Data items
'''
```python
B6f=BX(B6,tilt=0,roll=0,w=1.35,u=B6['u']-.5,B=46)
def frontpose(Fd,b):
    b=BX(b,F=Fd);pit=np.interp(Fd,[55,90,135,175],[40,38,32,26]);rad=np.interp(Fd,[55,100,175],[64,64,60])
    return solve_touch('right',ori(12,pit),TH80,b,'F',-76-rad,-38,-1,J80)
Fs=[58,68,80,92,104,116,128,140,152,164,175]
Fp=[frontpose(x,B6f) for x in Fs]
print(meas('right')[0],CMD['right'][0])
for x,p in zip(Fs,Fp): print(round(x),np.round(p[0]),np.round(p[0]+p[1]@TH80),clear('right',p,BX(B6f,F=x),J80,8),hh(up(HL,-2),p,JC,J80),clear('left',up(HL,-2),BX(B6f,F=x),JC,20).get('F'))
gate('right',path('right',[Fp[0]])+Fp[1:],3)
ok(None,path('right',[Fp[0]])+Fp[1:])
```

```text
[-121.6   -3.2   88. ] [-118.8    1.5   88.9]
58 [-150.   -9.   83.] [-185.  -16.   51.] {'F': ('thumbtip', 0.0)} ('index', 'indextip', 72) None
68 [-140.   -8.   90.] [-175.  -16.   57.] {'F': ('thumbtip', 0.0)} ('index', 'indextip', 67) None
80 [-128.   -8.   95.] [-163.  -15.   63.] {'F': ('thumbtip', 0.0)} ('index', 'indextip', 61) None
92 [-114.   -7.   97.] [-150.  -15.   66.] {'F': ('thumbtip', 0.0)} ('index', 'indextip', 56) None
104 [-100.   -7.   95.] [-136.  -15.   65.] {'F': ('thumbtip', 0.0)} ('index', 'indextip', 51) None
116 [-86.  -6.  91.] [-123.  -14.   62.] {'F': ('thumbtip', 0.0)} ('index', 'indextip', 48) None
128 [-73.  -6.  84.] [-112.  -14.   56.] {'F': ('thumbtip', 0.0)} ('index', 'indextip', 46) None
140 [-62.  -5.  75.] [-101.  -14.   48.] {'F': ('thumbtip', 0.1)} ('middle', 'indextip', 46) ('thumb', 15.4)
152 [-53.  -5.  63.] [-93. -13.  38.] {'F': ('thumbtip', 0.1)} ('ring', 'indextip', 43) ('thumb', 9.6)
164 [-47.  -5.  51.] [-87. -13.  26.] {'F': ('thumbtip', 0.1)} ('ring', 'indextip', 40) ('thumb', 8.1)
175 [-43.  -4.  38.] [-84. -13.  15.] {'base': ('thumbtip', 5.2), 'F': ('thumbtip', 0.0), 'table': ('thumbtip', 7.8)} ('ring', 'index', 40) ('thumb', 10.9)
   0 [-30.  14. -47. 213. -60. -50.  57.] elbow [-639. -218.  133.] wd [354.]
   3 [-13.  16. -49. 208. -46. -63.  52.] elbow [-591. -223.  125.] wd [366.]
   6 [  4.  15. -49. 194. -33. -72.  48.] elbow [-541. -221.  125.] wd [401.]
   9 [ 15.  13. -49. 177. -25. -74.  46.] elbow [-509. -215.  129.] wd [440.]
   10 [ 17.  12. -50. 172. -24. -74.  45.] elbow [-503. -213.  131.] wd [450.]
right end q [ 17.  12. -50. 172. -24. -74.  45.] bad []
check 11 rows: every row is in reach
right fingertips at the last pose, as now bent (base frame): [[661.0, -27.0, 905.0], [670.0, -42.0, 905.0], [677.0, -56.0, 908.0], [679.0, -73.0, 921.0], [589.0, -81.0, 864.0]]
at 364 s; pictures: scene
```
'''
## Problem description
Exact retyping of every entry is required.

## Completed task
```python
B6f=BX(B6,tilt=0,roll=0,w=1.35,u=B6['u']-.5,B=46)
def frontpose(Fd,b):
    b=BX(b,F=Fd);pit=np.interp(Fd,[55,90,135,175],[40,38,32,26]);rad=np.interp(Fd,[55,100,175],[64,64,60])
    return solve_touch('right',ori(12,pit),TH80,b,'F',-76-rad,-38,-1,J80)
Fs=[58,68,80,92,104,116,128,140,152,164,175]
Fp=[frontpose(x,B6f) for x in Fs]
print(meas('right')[0],CMD['right'][0])
for x,p in zip(Fs,Fp): print(round(x),np.round(p[0]),np.round(p[0]+p[1]@TH80),clear('right',p,BX(B6f,F=x),J80,8),hh(up(HL,-2),p,JC,J80),clear('left',up(HL,-2),BX(B6f,F=x),JC,20).get('F'))
gate('right',path('right',[Fp[0]])+Fp[1:],3)
ok(None,path('right',[Fp[0]])+Fp[1:])
```

```text
[-121.6   -3.2   88. ] [-118.8    1.5   88.9]
58 [-150.   -9.   83.] [-185.  -16.   51.] {'F': ('thumbtip', 0.0)} ('index', 'indextip', 72) None
68 [-140.   -8.   90.] [-175.  -16.   57.] {'F': ('thumbtip', 0.0)} ('index', 'indextip', 67) None
80 [-128.   -8.   95.] [-163.  -15.   63.] {'F': ('thumbtip', 0.0)} ('index', 'indextip', 61) None
92 [-114.   -7.   97.] [-150.  -15.   66.] {'F': ('thumbtip', 0.0)} ('index', 'indextip', 56) None
104 [-100.   -7.   95.] [-136.  -15.   65.] {'F': ('thumbtip', 0.0)} ('index', 'indextip', 51) None
116 [-86.  -6.  91.] [-123.  -14.   62.] {'F': ('thumbtip', 0.0)} ('index', 'indextip', 48) None
128 [-73.  -6.  84.] [-112.  -14.   56.] {'F': ('thumbtip', 0.0)} ('index', 'indextip', 46) None
140 [-62.  -5.  75.] [-101.  -14.   48.] {'F': ('thumbtip', 0.1)} ('middle', 'indextip', 46) ('thumb', 15.4)
152 [-53.  -5.  63.] [-93. -13.  38.] {'F': ('thumbtip', 0.1)} ('ring', 'indextip', 43) ('thumb', 9.6)
164 [-47.  -5.  51.] [-87. -13.  26.] {'F': ('thumbtip', 0.1)} ('ring', 'indextip', 40) ('thumb', 8.1)
175 [-43.  -4.  38.] [-84. -13.  15.] {'base': ('thumbtip', 5.2), 'F': ('thumbtip', 0.0), 'table': ('thumbtip', 7.8)} ('ring', 'index', 40) ('thumb', 10.9)
   0 [-30.  14. -47. 213. -60. -50.  57.] elbow [-639. -218.  133.] wd [354.]
   3 [-13.  16. -49. 208. -46. -63.  52.] elbow [-591. -223.  125.] wd [366.]
   6 [  4.  15. -49. 194. -33. -72.  48.] elbow [-541. -221.  125.] wd [401.]
   9 [ 15.  13. -49. 177. -25. -74.  46.] elbow [-509. -215.  129.] wd [440.]
   10 [ 17.  12. -50. 172. -24. -74.  45.] elbow [-503. -213.  131.] wd [450.]
right end q [ 17.  12. -50. 172. -24. -74.  45.] bad []
check 11 rows: every row is in reach
right fingertips at the last pose, as now bent (base frame): [[661.0, -27.0, 905.0], [670.0, -42.0, 905.0], [677.0, -56.0, 908.0], [679.0, -73.0, 921.0], [589.0, -81.0, 864.0]]
at 364 s; pictures: scene
```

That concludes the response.